Problems, concerns and ramifications

  • TikTok US handover has immediate UX and trust issues (frozen counts, keyword blocking, inconsistent moderation). Creators are anxious; migration to alternative platforms is trending but alternatives carry moderation/content tradeoffs.
  • Big valuation press releases (creator image-rights deals) can be misleading (paper valuations, projected revenues vs. guaranteed payouts) — be skeptical.
  • Hardware features like Samsung’s privacy display are interesting but likely increase repair cost and complexity.
  • The foldable phone market is still nascent: Samsung’s tri-fold is a statement product and market-calibrator; Apple’s fold will be judged on how well it integrates iPhone/iPad experiences.
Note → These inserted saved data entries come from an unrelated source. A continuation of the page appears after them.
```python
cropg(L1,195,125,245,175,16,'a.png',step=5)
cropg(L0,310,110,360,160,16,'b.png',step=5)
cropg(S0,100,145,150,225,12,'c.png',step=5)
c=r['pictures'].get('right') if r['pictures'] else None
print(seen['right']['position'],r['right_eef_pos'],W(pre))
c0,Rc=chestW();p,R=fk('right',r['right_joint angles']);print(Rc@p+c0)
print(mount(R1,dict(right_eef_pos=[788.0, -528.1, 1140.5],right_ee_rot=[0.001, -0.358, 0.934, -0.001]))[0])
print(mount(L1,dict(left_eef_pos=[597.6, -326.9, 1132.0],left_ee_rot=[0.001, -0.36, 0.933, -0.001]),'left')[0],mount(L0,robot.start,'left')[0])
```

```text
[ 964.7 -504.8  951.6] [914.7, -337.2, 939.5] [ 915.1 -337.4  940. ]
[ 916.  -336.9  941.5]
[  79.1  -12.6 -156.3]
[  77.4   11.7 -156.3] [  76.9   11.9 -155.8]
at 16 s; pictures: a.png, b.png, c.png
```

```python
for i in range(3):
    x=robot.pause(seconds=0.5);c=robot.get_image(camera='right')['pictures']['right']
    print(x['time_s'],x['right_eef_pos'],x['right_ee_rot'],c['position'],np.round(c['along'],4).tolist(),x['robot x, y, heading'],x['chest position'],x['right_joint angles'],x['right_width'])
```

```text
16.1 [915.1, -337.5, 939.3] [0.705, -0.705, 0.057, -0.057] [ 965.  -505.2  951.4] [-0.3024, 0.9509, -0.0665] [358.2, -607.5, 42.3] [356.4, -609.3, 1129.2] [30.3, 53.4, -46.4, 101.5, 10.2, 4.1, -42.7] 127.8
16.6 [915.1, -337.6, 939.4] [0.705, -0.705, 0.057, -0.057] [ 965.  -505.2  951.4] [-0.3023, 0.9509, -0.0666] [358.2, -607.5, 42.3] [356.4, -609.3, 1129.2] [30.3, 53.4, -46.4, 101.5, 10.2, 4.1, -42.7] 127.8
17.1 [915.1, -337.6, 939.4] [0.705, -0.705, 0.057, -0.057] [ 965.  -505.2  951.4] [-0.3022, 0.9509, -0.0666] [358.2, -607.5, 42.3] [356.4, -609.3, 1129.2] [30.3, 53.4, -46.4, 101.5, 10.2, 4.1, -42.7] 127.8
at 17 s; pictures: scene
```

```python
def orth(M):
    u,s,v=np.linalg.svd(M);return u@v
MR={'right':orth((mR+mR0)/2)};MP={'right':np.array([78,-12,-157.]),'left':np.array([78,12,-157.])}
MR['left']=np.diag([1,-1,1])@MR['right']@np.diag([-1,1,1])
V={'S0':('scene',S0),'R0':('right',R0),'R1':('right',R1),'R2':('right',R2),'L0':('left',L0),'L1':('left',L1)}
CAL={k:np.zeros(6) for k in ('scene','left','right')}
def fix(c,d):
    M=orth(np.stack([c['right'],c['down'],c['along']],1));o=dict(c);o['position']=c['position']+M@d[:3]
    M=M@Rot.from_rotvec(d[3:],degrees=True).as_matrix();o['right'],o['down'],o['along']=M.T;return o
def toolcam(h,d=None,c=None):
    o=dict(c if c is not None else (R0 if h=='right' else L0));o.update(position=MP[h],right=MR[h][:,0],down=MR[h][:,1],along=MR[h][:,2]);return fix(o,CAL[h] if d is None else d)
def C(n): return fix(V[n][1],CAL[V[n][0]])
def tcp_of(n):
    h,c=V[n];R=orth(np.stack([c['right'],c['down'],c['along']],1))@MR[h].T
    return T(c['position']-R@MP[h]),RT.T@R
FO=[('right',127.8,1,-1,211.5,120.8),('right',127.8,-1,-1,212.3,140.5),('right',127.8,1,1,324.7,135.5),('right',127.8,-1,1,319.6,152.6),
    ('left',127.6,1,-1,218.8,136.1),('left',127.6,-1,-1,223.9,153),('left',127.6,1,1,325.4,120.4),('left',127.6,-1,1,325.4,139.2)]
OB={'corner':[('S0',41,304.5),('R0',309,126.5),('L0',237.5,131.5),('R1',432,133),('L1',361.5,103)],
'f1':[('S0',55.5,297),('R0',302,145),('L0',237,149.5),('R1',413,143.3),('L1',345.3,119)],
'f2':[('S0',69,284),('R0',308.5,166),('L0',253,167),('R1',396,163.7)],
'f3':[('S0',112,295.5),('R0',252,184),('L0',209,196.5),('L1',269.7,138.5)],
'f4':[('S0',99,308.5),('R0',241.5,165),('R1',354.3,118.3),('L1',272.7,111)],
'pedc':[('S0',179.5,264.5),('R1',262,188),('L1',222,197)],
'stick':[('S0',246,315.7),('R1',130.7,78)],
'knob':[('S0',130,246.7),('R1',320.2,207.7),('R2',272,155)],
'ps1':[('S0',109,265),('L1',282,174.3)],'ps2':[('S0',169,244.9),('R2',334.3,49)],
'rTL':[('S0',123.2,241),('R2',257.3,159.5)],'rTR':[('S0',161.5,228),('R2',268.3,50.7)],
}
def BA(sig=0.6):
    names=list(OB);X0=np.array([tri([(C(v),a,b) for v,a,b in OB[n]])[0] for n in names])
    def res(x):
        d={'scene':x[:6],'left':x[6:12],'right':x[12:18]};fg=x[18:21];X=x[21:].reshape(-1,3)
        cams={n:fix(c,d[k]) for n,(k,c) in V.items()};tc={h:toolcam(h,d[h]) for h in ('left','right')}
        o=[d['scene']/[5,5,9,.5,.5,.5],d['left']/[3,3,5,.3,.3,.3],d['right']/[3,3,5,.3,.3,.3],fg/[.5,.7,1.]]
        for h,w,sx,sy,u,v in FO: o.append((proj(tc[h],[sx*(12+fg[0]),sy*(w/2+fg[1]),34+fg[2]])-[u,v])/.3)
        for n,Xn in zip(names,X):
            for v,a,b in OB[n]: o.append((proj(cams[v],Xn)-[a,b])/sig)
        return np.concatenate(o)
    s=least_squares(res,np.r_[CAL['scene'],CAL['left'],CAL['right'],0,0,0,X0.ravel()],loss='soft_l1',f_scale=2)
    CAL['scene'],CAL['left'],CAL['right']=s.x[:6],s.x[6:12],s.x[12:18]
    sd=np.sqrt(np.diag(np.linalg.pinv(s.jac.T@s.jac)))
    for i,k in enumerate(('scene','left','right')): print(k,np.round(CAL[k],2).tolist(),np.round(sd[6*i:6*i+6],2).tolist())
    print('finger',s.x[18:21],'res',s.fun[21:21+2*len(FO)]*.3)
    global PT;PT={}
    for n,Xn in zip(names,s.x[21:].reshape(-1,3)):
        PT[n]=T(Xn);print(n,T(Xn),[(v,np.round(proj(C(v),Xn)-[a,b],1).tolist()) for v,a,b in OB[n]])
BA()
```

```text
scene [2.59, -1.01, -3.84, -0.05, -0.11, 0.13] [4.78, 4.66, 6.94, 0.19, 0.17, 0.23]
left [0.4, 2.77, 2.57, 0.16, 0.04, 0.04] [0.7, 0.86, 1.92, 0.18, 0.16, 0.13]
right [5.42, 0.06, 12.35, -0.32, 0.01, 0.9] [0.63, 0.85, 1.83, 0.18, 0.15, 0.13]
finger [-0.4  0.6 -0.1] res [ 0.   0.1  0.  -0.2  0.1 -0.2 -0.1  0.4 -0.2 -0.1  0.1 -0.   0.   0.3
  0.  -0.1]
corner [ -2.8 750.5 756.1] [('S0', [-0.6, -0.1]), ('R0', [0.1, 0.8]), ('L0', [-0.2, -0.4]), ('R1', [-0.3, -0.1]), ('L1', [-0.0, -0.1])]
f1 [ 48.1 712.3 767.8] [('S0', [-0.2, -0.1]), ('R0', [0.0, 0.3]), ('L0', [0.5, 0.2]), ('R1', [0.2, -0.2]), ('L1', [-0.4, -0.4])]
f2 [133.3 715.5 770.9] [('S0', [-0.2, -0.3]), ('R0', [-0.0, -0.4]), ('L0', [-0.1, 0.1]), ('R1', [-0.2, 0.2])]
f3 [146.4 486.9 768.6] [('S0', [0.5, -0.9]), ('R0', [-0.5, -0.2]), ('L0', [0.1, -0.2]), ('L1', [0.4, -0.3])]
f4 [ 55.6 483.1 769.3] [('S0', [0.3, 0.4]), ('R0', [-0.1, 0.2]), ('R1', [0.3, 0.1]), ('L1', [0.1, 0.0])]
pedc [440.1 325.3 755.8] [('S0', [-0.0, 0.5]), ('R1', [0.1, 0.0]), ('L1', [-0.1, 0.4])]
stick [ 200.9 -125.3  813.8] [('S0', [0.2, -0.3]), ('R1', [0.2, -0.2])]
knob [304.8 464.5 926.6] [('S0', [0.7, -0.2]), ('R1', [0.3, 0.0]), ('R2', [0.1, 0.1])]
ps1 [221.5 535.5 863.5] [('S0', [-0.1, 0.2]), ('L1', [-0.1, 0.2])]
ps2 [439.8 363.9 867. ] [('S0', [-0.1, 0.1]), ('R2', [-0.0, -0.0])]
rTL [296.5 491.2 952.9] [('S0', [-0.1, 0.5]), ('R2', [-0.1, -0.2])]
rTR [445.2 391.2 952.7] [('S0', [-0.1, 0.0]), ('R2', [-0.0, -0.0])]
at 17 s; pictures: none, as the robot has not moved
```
Recommendations / action items

  • Creators: if concerned about TikTok’s changing moderation/ownership, consider diversifying (YouTube Shorts, BlueSky/AtProtocol options, or federated platforms), but be wary — many alternatives have smaller audiences or immature moderation policies.
  • Consumers: AirTag 2 is an incremental upgrade — useful if you need louder chimes or small range improvements but not essential for everyone.
  • App users: try Carrot Weather (iOS) if you want a prettier UI + multiple data-source options; don’t assume all built-in weather apps agree on forecasts.
  • Skeptical reading: treat headline valuations/press releases (creator deals promising billions in annual commerce) as marketing unless clear cash/terms are disclosed.

Episode format & the game

  • The latter half of the show is a studio trivia/game segment inspired by the board game Wavelength. Teams (Marques + David vs. Ellis + Adam) guessed numerical placements on themed 1–10 scales (e.g., “most viral platform” or “least throwable device”). The segment is playful and illustrates the hosts’ personalities — Marques’ tech instincts and Andrew/David’s back-and-forth banter were highlights.
  • Trivia: a quick fact question revealed Samsung SE130LC‑2 is an excavator (crawler excavator) — a surprise for some hosts.

Bottom line / final perspective

  • Newsworthy, but mostly incremental: Apple’s week brought small hardware updates (AirTag 2) and app/creator UI shifts rather than headline‑grabbing product launches. Samsung’s tri‑fold raises the premium benchmark for foldables; it’ll be interesting to see where Apple prices its rumored fold. The TikTok divestiture rollout is a reminder that ownership changes can break user experience and trust overnight — creators should plan for platform fragmentation and diversify where possible.